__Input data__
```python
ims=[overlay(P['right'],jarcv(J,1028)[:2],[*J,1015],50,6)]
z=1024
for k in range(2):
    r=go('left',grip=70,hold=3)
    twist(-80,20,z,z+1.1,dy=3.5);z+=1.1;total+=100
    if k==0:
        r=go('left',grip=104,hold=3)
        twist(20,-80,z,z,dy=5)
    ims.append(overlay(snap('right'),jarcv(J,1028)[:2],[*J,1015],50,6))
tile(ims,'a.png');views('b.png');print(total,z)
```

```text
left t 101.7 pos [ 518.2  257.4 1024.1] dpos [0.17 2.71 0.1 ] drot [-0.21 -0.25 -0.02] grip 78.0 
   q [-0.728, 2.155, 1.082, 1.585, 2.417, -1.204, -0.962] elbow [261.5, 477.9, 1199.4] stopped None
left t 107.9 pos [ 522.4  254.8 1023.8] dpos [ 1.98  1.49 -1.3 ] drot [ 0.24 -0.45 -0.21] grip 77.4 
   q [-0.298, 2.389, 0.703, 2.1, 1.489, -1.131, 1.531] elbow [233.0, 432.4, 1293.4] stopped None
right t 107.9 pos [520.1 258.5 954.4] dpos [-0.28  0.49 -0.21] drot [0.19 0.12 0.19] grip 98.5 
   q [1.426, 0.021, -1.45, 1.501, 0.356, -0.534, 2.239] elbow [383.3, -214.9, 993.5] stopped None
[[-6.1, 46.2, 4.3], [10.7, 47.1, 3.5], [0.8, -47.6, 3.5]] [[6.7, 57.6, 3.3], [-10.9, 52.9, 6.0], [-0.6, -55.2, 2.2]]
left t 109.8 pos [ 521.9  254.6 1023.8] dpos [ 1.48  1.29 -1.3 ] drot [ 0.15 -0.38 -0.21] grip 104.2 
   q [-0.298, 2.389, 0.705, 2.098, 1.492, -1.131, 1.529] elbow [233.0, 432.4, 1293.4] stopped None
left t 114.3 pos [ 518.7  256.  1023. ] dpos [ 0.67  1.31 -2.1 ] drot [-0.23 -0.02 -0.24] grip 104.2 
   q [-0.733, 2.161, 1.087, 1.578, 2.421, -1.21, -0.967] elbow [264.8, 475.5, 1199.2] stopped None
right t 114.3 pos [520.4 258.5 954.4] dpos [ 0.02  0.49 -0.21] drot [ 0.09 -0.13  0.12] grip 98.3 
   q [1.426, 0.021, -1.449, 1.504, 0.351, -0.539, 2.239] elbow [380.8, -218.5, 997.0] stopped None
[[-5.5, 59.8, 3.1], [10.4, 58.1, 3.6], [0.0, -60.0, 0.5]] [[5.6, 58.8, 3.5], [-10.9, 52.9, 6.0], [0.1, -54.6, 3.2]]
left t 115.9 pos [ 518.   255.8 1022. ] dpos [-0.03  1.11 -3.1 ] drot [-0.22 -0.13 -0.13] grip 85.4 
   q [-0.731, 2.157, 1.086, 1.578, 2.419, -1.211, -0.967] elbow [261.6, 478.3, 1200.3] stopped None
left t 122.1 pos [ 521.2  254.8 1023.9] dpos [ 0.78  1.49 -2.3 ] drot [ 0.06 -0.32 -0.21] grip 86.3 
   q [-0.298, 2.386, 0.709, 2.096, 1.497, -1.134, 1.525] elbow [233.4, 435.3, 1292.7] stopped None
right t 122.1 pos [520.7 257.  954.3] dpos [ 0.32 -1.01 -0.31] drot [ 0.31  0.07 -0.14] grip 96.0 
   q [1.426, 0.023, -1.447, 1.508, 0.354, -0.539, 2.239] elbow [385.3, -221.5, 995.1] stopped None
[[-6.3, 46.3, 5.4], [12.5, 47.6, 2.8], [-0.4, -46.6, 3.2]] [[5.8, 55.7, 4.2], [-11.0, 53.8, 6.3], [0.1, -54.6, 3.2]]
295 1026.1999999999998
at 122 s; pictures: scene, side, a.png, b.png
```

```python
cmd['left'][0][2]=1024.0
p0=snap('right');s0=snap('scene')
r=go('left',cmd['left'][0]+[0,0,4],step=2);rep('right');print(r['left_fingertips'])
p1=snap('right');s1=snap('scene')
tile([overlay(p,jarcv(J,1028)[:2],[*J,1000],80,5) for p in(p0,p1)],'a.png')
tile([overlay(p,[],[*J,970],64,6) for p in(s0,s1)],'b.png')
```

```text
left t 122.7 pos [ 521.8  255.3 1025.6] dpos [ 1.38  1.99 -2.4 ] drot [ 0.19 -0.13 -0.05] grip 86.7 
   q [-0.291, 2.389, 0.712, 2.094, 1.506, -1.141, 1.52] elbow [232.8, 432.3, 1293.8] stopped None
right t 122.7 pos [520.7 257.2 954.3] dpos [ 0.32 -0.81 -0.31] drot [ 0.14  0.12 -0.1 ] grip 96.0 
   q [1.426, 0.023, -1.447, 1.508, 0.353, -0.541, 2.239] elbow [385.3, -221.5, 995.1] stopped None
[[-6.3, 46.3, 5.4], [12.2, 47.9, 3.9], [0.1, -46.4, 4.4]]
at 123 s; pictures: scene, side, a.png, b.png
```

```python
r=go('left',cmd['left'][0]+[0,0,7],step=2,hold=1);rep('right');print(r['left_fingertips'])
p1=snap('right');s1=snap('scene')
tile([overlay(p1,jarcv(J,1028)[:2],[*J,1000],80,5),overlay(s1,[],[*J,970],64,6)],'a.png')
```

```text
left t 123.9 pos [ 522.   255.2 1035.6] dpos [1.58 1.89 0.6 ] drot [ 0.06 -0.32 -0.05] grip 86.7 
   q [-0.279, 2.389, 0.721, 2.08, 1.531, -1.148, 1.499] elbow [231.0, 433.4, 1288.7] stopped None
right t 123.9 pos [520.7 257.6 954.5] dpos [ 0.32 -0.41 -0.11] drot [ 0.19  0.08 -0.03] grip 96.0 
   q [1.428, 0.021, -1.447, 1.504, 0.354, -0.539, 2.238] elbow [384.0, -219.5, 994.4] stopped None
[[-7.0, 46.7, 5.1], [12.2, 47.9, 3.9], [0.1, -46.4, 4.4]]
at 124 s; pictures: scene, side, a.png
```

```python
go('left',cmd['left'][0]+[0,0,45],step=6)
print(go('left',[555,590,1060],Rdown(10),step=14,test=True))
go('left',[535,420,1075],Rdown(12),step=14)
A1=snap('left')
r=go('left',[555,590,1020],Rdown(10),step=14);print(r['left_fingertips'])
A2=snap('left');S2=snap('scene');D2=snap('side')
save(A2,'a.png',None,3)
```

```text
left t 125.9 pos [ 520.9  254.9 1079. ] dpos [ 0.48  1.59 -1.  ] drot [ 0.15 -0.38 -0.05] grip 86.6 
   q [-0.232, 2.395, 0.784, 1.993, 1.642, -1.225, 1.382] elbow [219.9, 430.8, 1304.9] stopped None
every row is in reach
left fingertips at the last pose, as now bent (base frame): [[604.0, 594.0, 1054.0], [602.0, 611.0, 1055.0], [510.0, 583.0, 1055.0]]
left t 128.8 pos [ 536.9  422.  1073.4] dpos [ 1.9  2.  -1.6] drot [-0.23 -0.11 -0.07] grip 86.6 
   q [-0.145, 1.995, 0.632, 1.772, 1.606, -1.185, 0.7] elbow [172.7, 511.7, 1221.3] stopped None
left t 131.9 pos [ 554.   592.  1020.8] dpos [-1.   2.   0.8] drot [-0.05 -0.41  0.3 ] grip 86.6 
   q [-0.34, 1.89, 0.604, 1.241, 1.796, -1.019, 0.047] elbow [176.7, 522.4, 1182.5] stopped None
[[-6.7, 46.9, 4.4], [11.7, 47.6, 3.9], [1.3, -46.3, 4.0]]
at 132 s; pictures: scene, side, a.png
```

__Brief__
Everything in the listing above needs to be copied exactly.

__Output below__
```python
ims=[overlay(P['right'],jarcv(J,1028)[:2],[*J,1015],50,6)]
z=1024
for k in range(2):
    r=go('left',grip=70,hold=3)
    twist(-80,20,z,z+1.1,dy=3.5);z+=1.1;total+=100
    if k==0:
        r=go('left',grip=104,hold=3)
        twist(20,-80,z,z,dy=5)
    ims.append(overlay(snap('right'),jarcv(J,1028)[:2],[*J,1015],50,6))
tile(ims,'a.png');views('b.png');print(total,z)
```

```text
left t 101.7 pos [ 518.2  257.4 1024.1] dpos [0.17 2.71 0.1 ] drot [-0.21 -0.25 -0.02] grip 78.0 
   q [-0.728, 2.155, 1.082, 1.585, 2.417, -1.204, -0.962] elbow [261.5, 477.9, 1199.4] stopped None
left t 107.9 pos [ 522.4  254.8 1023.8] dpos [ 1.98  1.49 -1.3 ] drot [ 0.24 -0.45 -0.21] grip 77.4 
   q [-0.298, 2.389, 0.703, 2.1, 1.489, -1.131, 1.531] elbow [233.0, 432.4, 1293.4] stopped None
right t 107.9 pos [520.1 258.5 954.4] dpos [-0.28  0.49 -0.21] drot [0.19 0.12 0.19] grip 98.5 
   q [1.426, 0.021, -1.45, 1.501, 0.356, -0.534, 2.239] elbow [383.3, -214.9, 993.5] stopped None
[[-6.1, 46.2, 4.3], [10.7, 47.1, 3.5], [0.8, -47.6, 3.5]] [[6.7, 57.6, 3.3], [-10.9, 52.9, 6.0], [-0.6, -55.2, 2.2]]
left t 109.8 pos [ 521.9  254.6 1023.8] dpos [ 1.48  1.29 -1.3 ] drot [ 0.15 -0.38 -0.21] grip 104.2 
   q [-0.298, 2.389, 0.705, 2.098, 1.492, -1.131, 1.529] elbow [233.0, 432.4, 1293.4] stopped None
left t 114.3 pos [ 518.7  256.  1023. ] dpos [ 0.67  1.31 -2.1 ] drot [-0.23 -0.02 -0.24] grip 104.2 
   q [-0.733, 2.161, 1.087, 1.578, 2.421, -1.21, -0.967] elbow [264.8, 475.5, 1199.2] stopped None
right t 114.3 pos [520.4 258.5 954.4] dpos [ 0.02  0.49 -0.21] drot [ 0.09 -0.13  0.12] grip 98.3 
   q [1.426, 0.021, -1.449, 1.504, 0.351, -0.539, 2.239] elbow [380.8, -218.5, 997.0] stopped None
[[-5.5, 59.8, 3.1], [10.4, 58.1, 3.6], [0.0, -60.0, 0.5]] [[5.6, 58.8, 3.5], [-10.9, 52.9, 6.0], [0.1, -54.6, 3.2]]
left t 115.9 pos [ 518.   255.8 1022. ] dpos [-0.03  1.11 -3.1 ] drot [-0.22 -0.13 -0.13] grip 85.4 
   q [-0.731, 2.157, 1.086, 1.578, 2.419, -1.211, -0.967] elbow [261.6, 478.3, 1200.3] stopped None
left t 122.1 pos [ 521.2  254.8 1023.9] dpos [ 0.78  1.49 -2.3 ] drot [ 0.06 -0.32 -0.21] grip 86.3 
   q [-0.298, 2.386, 0.709, 2.096, 1.497, -1.134, 1.525] elbow [233.4, 435.3, 1292.7] stopped None
right t 122.1 pos [520.7 257.  954.3] dpos [ 0.32 -1.01 -0.31] drot [ 0.31  0.07 -0.14] grip 96.0 
   q [1.426, 0.023, -1.447, 1.508, 0.354, -0.539, 2.239] elbow [385.3, -221.5, 995.1] stopped None
[[-6.3, 46.3, 5.4], [12.5, 47.6, 2.8], [-0.4, -46.6, 3.2]] [[5.8, 55.7, 4.2], [-11.0, 53.8, 6.3], [0.1, -54.6, 3.2]]
295 1026.1999999999998
at 122 s; pictures: scene, side, a.png, b.png
```

```python
cmd['left'][0][2]=1024.0
p0=snap('right');s0=snap('scene')
r=go('left',cmd['left'][0]+[0,0,4],step=2);rep('right');print(r['left_fingertips'])
p1=snap('right');s1=snap('scene')
tile([overlay(p,jarcv(J,1028)[:2],[*J,1000],80,5) for p in(p0,p1)],'a.png')
tile([overlay(p,[],[*J,970],64,6) for p in(s0,s1)],'b.png')
```

```text
left t 122.7 pos [ 521.8  255.3 1025.6] dpos [ 1.38  1.99 -2.4 ] drot [ 0.19 -0.13 -0.05] grip 86.7 
   q [-0.291, 2.389, 0.712, 2.094, 1.506, -1.141, 1.52] elbow [232.8, 432.3, 1293.8] stopped None
right t 122.7 pos [520.7 257.2 954.3] dpos [ 0.32 -0.81 -0.31] drot [ 0.14  0.12 -0.1 ] grip 96.0 
   q [1.426, 0.023, -1.447, 1.508, 0.353, -0.541, 2.239] elbow [385.3, -221.5, 995.1] stopped None
[[-6.3, 46.3, 5.4], [12.2, 47.9, 3.9], [0.1, -46.4, 4.4]]
at 123 s; pictures: scene, side, a.png, b.png
```

```python
r=go('left',cmd['left'][0]+[0,0,7],step=2,hold=1);rep('right');print(r['left_fingertips'])
p1=snap('right');s1=snap('scene')
tile([overlay(p1,jarcv(J,1028)[:2],[*J,1000],80,5),overlay(s1,[],[*J,970],64,6)],'a.png')
```

```text
left t 123.9 pos [ 522.   255.2 1035.6] dpos [1.58 1.89 0.6 ] drot [ 0.06 -0.32 -0.05] grip 86.7 
   q [-0.279, 2.389, 0.721, 2.08, 1.531, -1.148, 1.499] elbow [231.0, 433.4, 1288.7] stopped None
right t 123.9 pos [520.7 257.6 954.5] dpos [ 0.32 -0.41 -0.11] drot [ 0.19  0.08 -0.03] grip 96.0 
   q [1.428, 0.021, -1.447, 1.504, 0.354, -0.539, 2.238] elbow [384.0, -219.5, 994.4] stopped None
[[-7.0, 46.7, 5.1], [12.2, 47.9, 3.9], [0.1, -46.4, 4.4]]
at 124 s; pictures: scene, side, a.png
```

```python
go('left',cmd['left'][0]+[0,0,45],step=6)
print(go('left',[555,590,1060],Rdown(10),step=14,test=True))
go('left',[535,420,1075],Rdown(12),step=14)
A1=snap('left')
r=go('left',[555,590,1020],Rdown(10),step=14);print(r['left_fingertips'])
A2=snap('left');S2=snap('scene');D2=snap('side')
save(A2,'a.png',None,3)
```

```text
left t 125.9 pos [ 520.9  254.9 1079. ] dpos [ 0.48  1.59 -1.  ] drot [ 0.15 -0.38 -0.05] grip 86.6 
   q [-0.232, 2.395, 0.784, 1.993, 1.642, -1.225, 1.382] elbow [219.9, 430.8, 1304.9] stopped None
every row is in reach
left fingertips at the last pose, as now bent (base frame): [[604.0, 594.0, 1054.0], [602.0, 611.0, 1055.0], [510.0, 583.0, 1055.0]]
left t 128.8 pos [ 536.9  422.  1073.4] dpos [ 1.9  2.  -1.6] drot [-0.23 -0.11 -0.07] grip 86.6 
   q [-0.145, 1.995, 0.632, 1.772, 1.606, -1.185, 0.7] elbow [172.7, 511.7, 1221.3] stopped None
left t 131.9 pos [ 554.   592.  1020.8] dpos [-1.   2.   0.8] drot [-0.05 -0.41  0.3 ] grip 86.6 
   q [-0.34, 1.89, 0.604, 1.241, 1.796, -1.019, 0.047] elbow [176.7, 522.4, 1182.5] stopped None
[[-6.7, 46.9, 4.4], [11.7, 47.6, 3.9], [1.3, -46.3, 4.0]]
at 132 s; pictures: scene, side, a.png
```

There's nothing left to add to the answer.